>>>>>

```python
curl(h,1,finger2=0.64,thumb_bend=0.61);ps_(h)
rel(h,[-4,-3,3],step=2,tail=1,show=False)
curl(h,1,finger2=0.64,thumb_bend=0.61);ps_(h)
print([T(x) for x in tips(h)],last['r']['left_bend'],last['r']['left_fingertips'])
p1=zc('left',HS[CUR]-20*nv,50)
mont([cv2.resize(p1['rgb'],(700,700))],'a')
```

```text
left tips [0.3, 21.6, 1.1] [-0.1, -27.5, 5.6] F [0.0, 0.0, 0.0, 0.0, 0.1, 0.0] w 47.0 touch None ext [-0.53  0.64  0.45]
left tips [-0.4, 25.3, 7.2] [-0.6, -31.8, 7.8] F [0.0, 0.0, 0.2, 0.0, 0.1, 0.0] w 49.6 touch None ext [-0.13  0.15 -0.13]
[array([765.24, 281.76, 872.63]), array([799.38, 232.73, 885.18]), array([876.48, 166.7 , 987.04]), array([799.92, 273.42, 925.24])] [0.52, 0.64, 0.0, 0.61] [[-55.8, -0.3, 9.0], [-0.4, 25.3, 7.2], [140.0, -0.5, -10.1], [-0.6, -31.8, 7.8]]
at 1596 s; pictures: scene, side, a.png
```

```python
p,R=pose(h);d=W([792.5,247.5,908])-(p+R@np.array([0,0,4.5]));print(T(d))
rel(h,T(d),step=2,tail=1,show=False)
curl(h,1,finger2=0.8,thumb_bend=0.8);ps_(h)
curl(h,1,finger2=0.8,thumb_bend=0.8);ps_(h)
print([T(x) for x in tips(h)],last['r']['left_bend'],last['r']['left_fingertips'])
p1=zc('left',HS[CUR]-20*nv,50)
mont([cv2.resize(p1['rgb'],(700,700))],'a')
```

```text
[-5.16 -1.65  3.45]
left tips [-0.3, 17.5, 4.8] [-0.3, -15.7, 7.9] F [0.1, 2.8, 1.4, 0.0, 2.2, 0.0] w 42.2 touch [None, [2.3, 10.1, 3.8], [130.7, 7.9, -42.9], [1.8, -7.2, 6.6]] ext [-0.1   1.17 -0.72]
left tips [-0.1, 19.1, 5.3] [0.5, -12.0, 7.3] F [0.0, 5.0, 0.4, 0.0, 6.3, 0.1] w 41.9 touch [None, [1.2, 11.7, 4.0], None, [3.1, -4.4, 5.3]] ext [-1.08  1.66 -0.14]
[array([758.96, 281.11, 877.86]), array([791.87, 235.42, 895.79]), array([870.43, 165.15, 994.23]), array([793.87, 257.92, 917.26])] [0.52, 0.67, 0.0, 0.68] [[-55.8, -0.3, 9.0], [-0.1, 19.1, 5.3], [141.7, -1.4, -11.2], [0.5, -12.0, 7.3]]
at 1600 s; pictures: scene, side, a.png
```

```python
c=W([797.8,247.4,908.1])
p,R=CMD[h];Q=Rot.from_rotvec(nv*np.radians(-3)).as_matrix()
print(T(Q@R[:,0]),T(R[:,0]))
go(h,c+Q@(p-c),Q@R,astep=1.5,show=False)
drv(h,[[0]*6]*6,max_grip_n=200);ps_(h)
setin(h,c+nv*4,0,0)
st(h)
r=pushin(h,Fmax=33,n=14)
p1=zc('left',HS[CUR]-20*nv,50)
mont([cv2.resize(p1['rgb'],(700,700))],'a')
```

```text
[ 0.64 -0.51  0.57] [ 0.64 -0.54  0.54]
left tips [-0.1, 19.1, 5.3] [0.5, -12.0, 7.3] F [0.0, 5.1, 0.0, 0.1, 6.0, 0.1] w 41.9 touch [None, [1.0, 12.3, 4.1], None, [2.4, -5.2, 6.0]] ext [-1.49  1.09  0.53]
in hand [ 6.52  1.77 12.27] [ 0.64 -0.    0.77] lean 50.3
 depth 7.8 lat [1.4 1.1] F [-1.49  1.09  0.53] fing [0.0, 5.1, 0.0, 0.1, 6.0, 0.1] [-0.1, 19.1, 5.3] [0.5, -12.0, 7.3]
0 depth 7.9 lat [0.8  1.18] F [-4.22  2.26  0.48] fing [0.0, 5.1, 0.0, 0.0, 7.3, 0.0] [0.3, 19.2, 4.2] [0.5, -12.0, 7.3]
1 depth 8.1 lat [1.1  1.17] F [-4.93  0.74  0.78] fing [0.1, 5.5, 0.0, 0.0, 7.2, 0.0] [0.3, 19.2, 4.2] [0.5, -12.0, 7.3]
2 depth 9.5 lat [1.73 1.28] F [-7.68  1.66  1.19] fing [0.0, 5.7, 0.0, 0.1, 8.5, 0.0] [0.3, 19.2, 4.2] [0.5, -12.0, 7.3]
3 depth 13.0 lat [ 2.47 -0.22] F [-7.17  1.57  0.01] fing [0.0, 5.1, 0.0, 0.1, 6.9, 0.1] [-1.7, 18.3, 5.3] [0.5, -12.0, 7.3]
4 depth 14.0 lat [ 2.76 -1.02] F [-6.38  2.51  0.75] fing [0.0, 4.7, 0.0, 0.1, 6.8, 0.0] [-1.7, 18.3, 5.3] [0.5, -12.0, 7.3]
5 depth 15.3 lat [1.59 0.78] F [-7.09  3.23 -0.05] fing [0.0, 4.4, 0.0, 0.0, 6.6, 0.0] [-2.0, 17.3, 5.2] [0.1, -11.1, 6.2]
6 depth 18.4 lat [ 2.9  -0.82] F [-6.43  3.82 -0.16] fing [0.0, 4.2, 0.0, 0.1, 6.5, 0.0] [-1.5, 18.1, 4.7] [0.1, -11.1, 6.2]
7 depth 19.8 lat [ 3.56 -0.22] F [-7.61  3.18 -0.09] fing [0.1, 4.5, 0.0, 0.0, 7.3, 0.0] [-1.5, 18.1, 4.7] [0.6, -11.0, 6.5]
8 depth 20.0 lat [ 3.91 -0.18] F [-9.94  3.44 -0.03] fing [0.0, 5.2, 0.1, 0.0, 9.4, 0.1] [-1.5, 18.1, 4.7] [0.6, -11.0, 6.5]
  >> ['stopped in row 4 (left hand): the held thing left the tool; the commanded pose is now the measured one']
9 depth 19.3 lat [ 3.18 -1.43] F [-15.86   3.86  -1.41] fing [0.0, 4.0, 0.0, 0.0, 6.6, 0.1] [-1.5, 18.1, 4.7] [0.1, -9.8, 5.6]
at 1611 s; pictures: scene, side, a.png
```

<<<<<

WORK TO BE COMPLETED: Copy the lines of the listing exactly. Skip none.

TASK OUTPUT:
```python
curl(h,1,finger2=0.64,thumb_bend=0.61);ps_(h)
rel(h,[-4,-3,3],step=2,tail=1,show=False)
curl(h,1,finger2=0.64,thumb_bend=0.61);ps_(h)
print([T(x) for x in tips(h)],last['r']['left_bend'],last['r']['left_fingertips'])
p1=zc('left',HS[CUR]-20*nv,50)
mont([cv2.resize(p1['rgb'],(700,700))],'a')
```

```text
left tips [0.3, 21.6, 1.1] [-0.1, -27.5, 5.6] F [0.0, 0.0, 0.0, 0.0, 0.1, 0.0] w 47.0 touch None ext [-0.53  0.64  0.45]
left tips [-0.4, 25.3, 7.2] [-0.6, -31.8, 7.8] F [0.0, 0.0, 0.2, 0.0, 0.1, 0.0] w 49.6 touch None ext [-0.13  0.15 -0.13]
[array([765.24, 281.76, 872.63]), array([799.38, 232.73, 885.18]), array([876.48, 166.7 , 987.04]), array([799.92, 273.42, 925.24])] [0.52, 0.64, 0.0, 0.61] [[-55.8, -0.3, 9.0], [-0.4, 25.3, 7.2], [140.0, -0.5, -10.1], [-0.6, -31.8, 7.8]]
at 1596 s; pictures: scene, side, a.png
```

```python
p,R=pose(h);d=W([792.5,247.5,908])-(p+R@np.array([0,0,4.5]));print(T(d))
rel(h,T(d),step=2,tail=1,show=False)
curl(h,1,finger2=0.8,thumb_bend=0.8);ps_(h)
curl(h,1,finger2=0.8,thumb_bend=0.8);ps_(h)
print([T(x) for x in tips(h)],last['r']['left_bend'],last['r']['left_fingertips'])
p1=zc('left',HS[CUR]-20*nv,50)
mont([cv2.resize(p1['rgb'],(700,700))],'a')
```

```text
[-5.16 -1.65  3.45]
left tips [-0.3, 17.5, 4.8] [-0.3, -15.7, 7.9] F [0.1, 2.8, 1.4, 0.0, 2.2, 0.0] w 42.2 touch [None, [2.3, 10.1, 3.8], [130.7, 7.9, -42.9], [1.8, -7.2, 6.6]] ext [-0.1   1.17 -0.72]
left tips [-0.1, 19.1, 5.3] [0.5, -12.0, 7.3] F [0.0, 5.0, 0.4, 0.0, 6.3, 0.1] w 41.9 touch [None, [1.2, 11.7, 4.0], None, [3.1, -4.4, 5.3]] ext [-1.08  1.66 -0.14]
[array([758.96, 281.11, 877.86]), array([791.87, 235.42, 895.79]), array([870.43, 165.15, 994.23]), array([793.87, 257.92, 917.26])] [0.52, 0.67, 0.0, 0.68] [[-55.8, -0.3, 9.0], [-0.1, 19.1, 5.3], [141.7, -1.4, -11.2], [0.5, -12.0, 7.3]]
at 1600 s; pictures: scene, side, a.png
```

```python
c=W([797.8,247.4,908.1])
p,R=CMD[h];Q=Rot.from_rotvec(nv*np.radians(-3)).as_matrix()
print(T(Q@R[:,0]),T(R[:,0]))
go(h,c+Q@(p-c),Q@R,astep=1.5,show=False)
drv(h,[[0]*6]*6,max_grip_n=200);ps_(h)
setin(h,c+nv*4,0,0)
st(h)
r=pushin(h,Fmax=33,n=14)
p1=zc('left',HS[CUR]-20*nv,50)
mont([cv2.resize(p1['rgb'],(700,700))],'a')
```

```text
[ 0.64 -0.51  0.57] [ 0.64 -0.54  0.54]
left tips [-0.1, 19.1, 5.3] [0.5, -12.0, 7.3] F [0.0, 5.1, 0.0, 0.1, 6.0, 0.1] w 41.9 touch [None, [1.0, 12.3, 4.1], None, [2.4, -5.2, 6.0]] ext [-1.49  1.09  0.53]
in hand [ 6.52  1.77 12.27] [ 0.64 -0.    0.77] lean 50.3
 depth 7.8 lat [1.4 1.1] F [-1.49  1.09  0.53] fing [0.0, 5.1, 0.0, 0.1, 6.0, 0.1] [-0.1, 19.1, 5.3] [0.5, -12.0, 7.3]
0 depth 7.9 lat [0.8  1.18] F [-4.22  2.26  0.48] fing [0.0, 5.1, 0.0, 0.0, 7.3, 0.0] [0.3, 19.2, 4.2] [0.5, -12.0, 7.3]
1 depth 8.1 lat [1.1  1.17] F [-4.93  0.74  0.78] fing [0.1, 5.5, 0.0, 0.0, 7.2, 0.0] [0.3, 19.2, 4.2] [0.5, -12.0, 7.3]
2 depth 9.5 lat [1.73 1.28] F [-7.68  1.66  1.19] fing [0.0, 5.7, 0.0, 0.1, 8.5, 0.0] [0.3, 19.2, 4.2] [0.5, -12.0, 7.3]
3 depth 13.0 lat [ 2.47 -0.22] F [-7.17  1.57  0.01] fing [0.0, 5.1, 0.0, 0.1, 6.9, 0.1] [-1.7, 18.3, 5.3] [0.5, -12.0, 7.3]
4 depth 14.0 lat [ 2.76 -1.02] F [-6.38  2.51  0.75] fing [0.0, 4.7, 0.0, 0.1, 6.8, 0.0] [-1.7, 18.3, 5.3] [0.5, -12.0, 7.3]
5 depth 15.3 lat [1.59 0.78] F [-7.09  3.23 -0.05] fing [0.0, 4.4, 0.0, 0.0, 6.6, 0.0] [-2.0, 17.3, 5.2] [0.1, -11.1, 6.2]
6 depth 18.4 lat [ 2.9  -0.82] F [-6.43  3.82 -0.16] fing [0.0, 4.2, 0.0, 0.1, 6.5, 0.0] [-1.5, 18.1, 4.7] [0.1, -11.1, 6.2]
7 depth 19.8 lat [ 3.56 -0.22] F [-7.61  3.18 -0.09] fing [0.1, 4.5, 0.0, 0.0, 7.3, 0.0] [-1.5, 18.1, 4.7] [0.6, -11.0, 6.5]
8 depth 20.0 lat [ 3.91 -0.18] F [-9.94  3.44 -0.03] fing [0.0, 5.2, 0.1, 0.0, 9.4, 0.1] [-1.5, 18.1, 4.7] [0.6, -11.0, 6.5]
  >> ['stopped in row 4 (left hand): the held thing left the tool; the commanded pose is now the measured one']
9 depth 19.3 lat [ 3.18 -1.43] F [-15.86   3.86  -1.41] fing [0.0, 4.0, 0.0, 0.0, 6.6, 0.1] [-1.5, 18.1, 4.7] [0.1, -9.8, 5.6]
at 1611 s; pictures: scene, side, a.png
```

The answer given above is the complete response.